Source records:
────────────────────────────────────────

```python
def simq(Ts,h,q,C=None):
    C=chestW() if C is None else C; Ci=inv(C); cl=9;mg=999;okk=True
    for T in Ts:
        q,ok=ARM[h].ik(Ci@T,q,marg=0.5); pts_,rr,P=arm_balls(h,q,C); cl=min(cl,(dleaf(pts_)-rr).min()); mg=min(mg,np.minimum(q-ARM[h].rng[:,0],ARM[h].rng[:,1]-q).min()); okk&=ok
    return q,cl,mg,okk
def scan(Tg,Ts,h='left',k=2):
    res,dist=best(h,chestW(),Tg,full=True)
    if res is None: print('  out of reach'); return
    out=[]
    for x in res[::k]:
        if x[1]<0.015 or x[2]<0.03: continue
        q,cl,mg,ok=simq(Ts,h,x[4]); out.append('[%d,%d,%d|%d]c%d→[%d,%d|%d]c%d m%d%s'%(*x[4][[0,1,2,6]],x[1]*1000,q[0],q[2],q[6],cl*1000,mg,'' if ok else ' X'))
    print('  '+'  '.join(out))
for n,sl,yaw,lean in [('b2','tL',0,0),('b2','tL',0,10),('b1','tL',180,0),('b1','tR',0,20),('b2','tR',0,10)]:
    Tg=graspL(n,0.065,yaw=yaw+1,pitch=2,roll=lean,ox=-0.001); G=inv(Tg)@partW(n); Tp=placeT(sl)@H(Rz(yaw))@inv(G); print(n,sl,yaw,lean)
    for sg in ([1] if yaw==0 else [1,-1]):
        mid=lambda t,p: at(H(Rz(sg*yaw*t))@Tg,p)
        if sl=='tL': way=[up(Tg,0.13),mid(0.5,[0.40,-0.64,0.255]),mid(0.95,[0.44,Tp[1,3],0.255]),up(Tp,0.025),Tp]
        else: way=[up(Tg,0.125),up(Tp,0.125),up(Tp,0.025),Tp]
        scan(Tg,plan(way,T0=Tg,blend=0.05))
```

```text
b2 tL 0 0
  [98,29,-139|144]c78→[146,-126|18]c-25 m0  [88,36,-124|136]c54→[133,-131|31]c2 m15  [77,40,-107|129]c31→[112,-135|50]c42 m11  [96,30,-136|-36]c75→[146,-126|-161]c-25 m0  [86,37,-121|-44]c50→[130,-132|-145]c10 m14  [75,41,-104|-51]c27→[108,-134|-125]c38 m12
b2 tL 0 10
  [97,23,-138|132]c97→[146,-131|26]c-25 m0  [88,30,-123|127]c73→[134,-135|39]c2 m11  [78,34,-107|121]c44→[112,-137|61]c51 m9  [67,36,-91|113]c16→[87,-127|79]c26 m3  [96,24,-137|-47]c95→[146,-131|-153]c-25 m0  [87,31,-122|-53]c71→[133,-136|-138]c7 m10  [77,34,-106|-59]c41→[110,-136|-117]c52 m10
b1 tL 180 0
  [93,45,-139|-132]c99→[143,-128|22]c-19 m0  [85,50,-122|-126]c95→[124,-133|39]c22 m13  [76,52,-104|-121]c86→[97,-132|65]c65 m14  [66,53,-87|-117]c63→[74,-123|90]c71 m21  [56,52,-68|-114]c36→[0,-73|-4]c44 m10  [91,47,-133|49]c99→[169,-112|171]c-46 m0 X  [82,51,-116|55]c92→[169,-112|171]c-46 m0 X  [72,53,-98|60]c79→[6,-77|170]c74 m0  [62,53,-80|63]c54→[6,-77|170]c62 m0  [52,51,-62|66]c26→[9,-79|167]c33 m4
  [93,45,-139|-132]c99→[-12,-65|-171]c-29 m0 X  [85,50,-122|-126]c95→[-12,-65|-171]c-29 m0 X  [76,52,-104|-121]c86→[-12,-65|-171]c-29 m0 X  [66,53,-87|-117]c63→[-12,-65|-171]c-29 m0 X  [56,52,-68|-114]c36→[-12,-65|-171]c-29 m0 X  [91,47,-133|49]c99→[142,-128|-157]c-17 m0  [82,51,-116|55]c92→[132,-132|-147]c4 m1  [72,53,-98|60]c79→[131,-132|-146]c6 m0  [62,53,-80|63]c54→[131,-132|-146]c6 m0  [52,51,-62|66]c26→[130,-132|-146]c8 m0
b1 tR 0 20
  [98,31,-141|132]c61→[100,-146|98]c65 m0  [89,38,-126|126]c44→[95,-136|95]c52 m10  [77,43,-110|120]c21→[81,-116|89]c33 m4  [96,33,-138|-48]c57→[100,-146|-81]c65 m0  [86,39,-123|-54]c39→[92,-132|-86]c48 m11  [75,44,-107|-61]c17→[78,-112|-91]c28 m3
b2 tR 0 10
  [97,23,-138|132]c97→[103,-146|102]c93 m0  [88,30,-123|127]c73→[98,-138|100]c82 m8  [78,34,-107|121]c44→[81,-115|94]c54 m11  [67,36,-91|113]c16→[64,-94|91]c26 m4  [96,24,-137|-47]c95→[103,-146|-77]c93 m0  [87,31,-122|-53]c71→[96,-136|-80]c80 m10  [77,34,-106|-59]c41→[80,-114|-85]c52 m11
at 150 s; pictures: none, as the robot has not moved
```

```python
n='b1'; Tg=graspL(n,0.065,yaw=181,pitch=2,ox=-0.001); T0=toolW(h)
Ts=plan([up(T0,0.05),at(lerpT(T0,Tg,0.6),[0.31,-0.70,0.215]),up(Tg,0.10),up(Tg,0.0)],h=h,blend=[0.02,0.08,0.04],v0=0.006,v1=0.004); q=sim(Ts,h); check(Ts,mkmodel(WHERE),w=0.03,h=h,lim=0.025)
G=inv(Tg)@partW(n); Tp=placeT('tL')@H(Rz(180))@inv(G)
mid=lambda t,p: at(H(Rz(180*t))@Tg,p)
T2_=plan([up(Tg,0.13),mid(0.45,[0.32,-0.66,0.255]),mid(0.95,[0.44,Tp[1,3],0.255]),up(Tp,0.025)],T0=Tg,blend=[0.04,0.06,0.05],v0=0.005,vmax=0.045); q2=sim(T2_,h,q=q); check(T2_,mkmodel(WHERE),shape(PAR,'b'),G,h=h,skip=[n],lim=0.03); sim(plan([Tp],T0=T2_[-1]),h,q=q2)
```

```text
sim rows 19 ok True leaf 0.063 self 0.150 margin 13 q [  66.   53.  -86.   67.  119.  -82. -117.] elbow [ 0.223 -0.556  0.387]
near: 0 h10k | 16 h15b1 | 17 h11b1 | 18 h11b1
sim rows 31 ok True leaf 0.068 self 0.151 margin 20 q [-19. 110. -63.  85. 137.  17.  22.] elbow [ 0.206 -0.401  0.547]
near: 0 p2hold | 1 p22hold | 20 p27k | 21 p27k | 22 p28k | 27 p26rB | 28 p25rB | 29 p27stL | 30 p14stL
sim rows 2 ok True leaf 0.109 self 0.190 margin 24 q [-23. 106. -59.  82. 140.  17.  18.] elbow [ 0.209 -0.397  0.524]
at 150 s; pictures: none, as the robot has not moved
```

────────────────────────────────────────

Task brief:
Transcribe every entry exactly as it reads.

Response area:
```python
def simq(Ts,h,q,C=None):
    C=chestW() if C is None else C; Ci=inv(C); cl=9;mg=999;okk=True
    for T in Ts:
        q,ok=ARM[h].ik(Ci@T,q,marg=0.5); pts_,rr,P=arm_balls(h,q,C); cl=min(cl,(dleaf(pts_)-rr).min()); mg=min(mg,np.minimum(q-ARM[h].rng[:,0],ARM[h].rng[:,1]-q).min()); okk&=ok
    return q,cl,mg,okk
def scan(Tg,Ts,h='left',k=2):
    res,dist=best(h,chestW(),Tg,full=True)
    if res is None: print('  out of reach'); return
    out=[]
    for x in res[::k]:
        if x[1]<0.015 or x[2]<0.03: continue
        q,cl,mg,ok=simq(Ts,h,x[4]); out.append('[%d,%d,%d|%d]c%d→[%d,%d|%d]c%d m%d%s'%(*x[4][[0,1,2,6]],x[1]*1000,q[0],q[2],q[6],cl*1000,mg,'' if ok else ' X'))
    print('  '+'  '.join(out))
for n,sl,yaw,lean in [('b2','tL',0,0),('b2','tL',0,10),('b1','tL',180,0),('b1','tR',0,20),('b2','tR',0,10)]:
    Tg=graspL(n,0.065,yaw=yaw+1,pitch=2,roll=lean,ox=-0.001); G=inv(Tg)@partW(n); Tp=placeT(sl)@H(Rz(yaw))@inv(G); print(n,sl,yaw,lean)
    for sg in ([1] if yaw==0 else [1,-1]):
        mid=lambda t,p: at(H(Rz(sg*yaw*t))@Tg,p)
        if sl=='tL': way=[up(Tg,0.13),mid(0.5,[0.40,-0.64,0.255]),mid(0.95,[0.44,Tp[1,3],0.255]),up(Tp,0.025),Tp]
        else: way=[up(Tg,0.125),up(Tp,0.125),up(Tp,0.025),Tp]
        scan(Tg,plan(way,T0=Tg,blend=0.05))
```

```text
b2 tL 0 0
  [98,29,-139|144]c78→[146,-126|18]c-25 m0  [88,36,-124|136]c54→[133,-131|31]c2 m15  [77,40,-107|129]c31→[112,-135|50]c42 m11  [96,30,-136|-36]c75→[146,-126|-161]c-25 m0  [86,37,-121|-44]c50→[130,-132|-145]c10 m14  [75,41,-104|-51]c27→[108,-134|-125]c38 m12
b2 tL 0 10
  [97,23,-138|132]c97→[146,-131|26]c-25 m0  [88,30,-123|127]c73→[134,-135|39]c2 m11  [78,34,-107|121]c44→[112,-137|61]c51 m9  [67,36,-91|113]c16→[87,-127|79]c26 m3  [96,24,-137|-47]c95→[146,-131|-153]c-25 m0  [87,31,-122|-53]c71→[133,-136|-138]c7 m10  [77,34,-106|-59]c41→[110,-136|-117]c52 m10
b1 tL 180 0
  [93,45,-139|-132]c99→[143,-128|22]c-19 m0  [85,50,-122|-126]c95→[124,-133|39]c22 m13  [76,52,-104|-121]c86→[97,-132|65]c65 m14  [66,53,-87|-117]c63→[74,-123|90]c71 m21  [56,52,-68|-114]c36→[0,-73|-4]c44 m10  [91,47,-133|49]c99→[169,-112|171]c-46 m0 X  [82,51,-116|55]c92→[169,-112|171]c-46 m0 X  [72,53,-98|60]c79→[6,-77|170]c74 m0  [62,53,-80|63]c54→[6,-77|170]c62 m0  [52,51,-62|66]c26→[9,-79|167]c33 m4
  [93,45,-139|-132]c99→[-12,-65|-171]c-29 m0 X  [85,50,-122|-126]c95→[-12,-65|-171]c-29 m0 X  [76,52,-104|-121]c86→[-12,-65|-171]c-29 m0 X  [66,53,-87|-117]c63→[-12,-65|-171]c-29 m0 X  [56,52,-68|-114]c36→[-12,-65|-171]c-29 m0 X  [91,47,-133|49]c99→[142,-128|-157]c-17 m0  [82,51,-116|55]c92→[132,-132|-147]c4 m1  [72,53,-98|60]c79→[131,-132|-146]c6 m0  [62,53,-80|63]c54→[131,-132|-146]c6 m0  [52,51,-62|66]c26→[130,-132|-146]c8 m0
b1 tR 0 20
  [98,31,-141|132]c61→[100,-146|98]c65 m0  [89,38,-126|126]c44→[95,-136|95]c52 m10  [77,43,-110|120]c21→[81,-116|89]c33 m4  [96,33,-138|-48]c57→[100,-146|-81]c65 m0  [86,39,-123|-54]c39→[92,-132|-86]c48 m11  [75,44,-107|-61]c17→[78,-112|-91]c28 m3
b2 tR 0 10
  [97,23,-138|132]c97→[103,-146|102]c93 m0  [88,30,-123|127]c73→[98,-138|100]c82 m8  [78,34,-107|121]c44→[81,-115|94]c54 m11  [67,36,-91|113]c16→[64,-94|91]c26 m4  [96,24,-137|-47]c95→[103,-146|-77]c93 m0  [87,31,-122|-53]c71→[96,-136|-80]c80 m10  [77,34,-106|-59]c41→[80,-114|-85]c52 m11
at 150 s; pictures: none, as the robot has not moved
```

```python
n='b1'; Tg=graspL(n,0.065,yaw=181,pitch=2,ox=-0.001); T0=toolW(h)
Ts=plan([up(T0,0.05),at(lerpT(T0,Tg,0.6),[0.31,-0.70,0.215]),up(Tg,0.10),up(Tg,0.0)],h=h,blend=[0.02,0.08,0.04],v0=0.006,v1=0.004); q=sim(Ts,h); check(Ts,mkmodel(WHERE),w=0.03,h=h,lim=0.025)
G=inv(Tg)@partW(n); Tp=placeT('tL')@H(Rz(180))@inv(G)
mid=lambda t,p: at(H(Rz(180*t))@Tg,p)
T2_=plan([up(Tg,0.13),mid(0.45,[0.32,-0.66,0.255]),mid(0.95,[0.44,Tp[1,3],0.255]),up(Tp,0.025)],T0=Tg,blend=[0.04,0.06,0.05],v0=0.005,vmax=0.045); q2=sim(T2_,h,q=q); check(T2_,mkmodel(WHERE),shape(PAR,'b'),G,h=h,skip=[n],lim=0.03); sim(plan([Tp],T0=T2_[-1]),h,q=q2)
```

```text
sim rows 19 ok True leaf 0.063 self 0.150 margin 13 q [  66.   53.  -86.   67.  119.  -82. -117.] elbow [ 0.223 -0.556  0.387]
near: 0 h10k | 16 h15b1 | 17 h11b1 | 18 h11b1
sim rows 31 ok True leaf 0.068 self 0.151 margin 20 q [-19. 110. -63.  85. 137.  17.  22.] elbow [ 0.206 -0.401  0.547]
near: 0 p2hold | 1 p22hold | 20 p27k | 21 p27k | 22 p28k | 27 p26rB | 28 p25rB | 29 p27stL | 30 p14stL
sim rows 2 ok True leaf 0.109 self 0.190 margin 24 q [-23. 106. -59.  82. 140.  17.  18.] elbow [ 0.209 -0.397  0.524]
at 150 s; pictures: none, as the robot has not moved
```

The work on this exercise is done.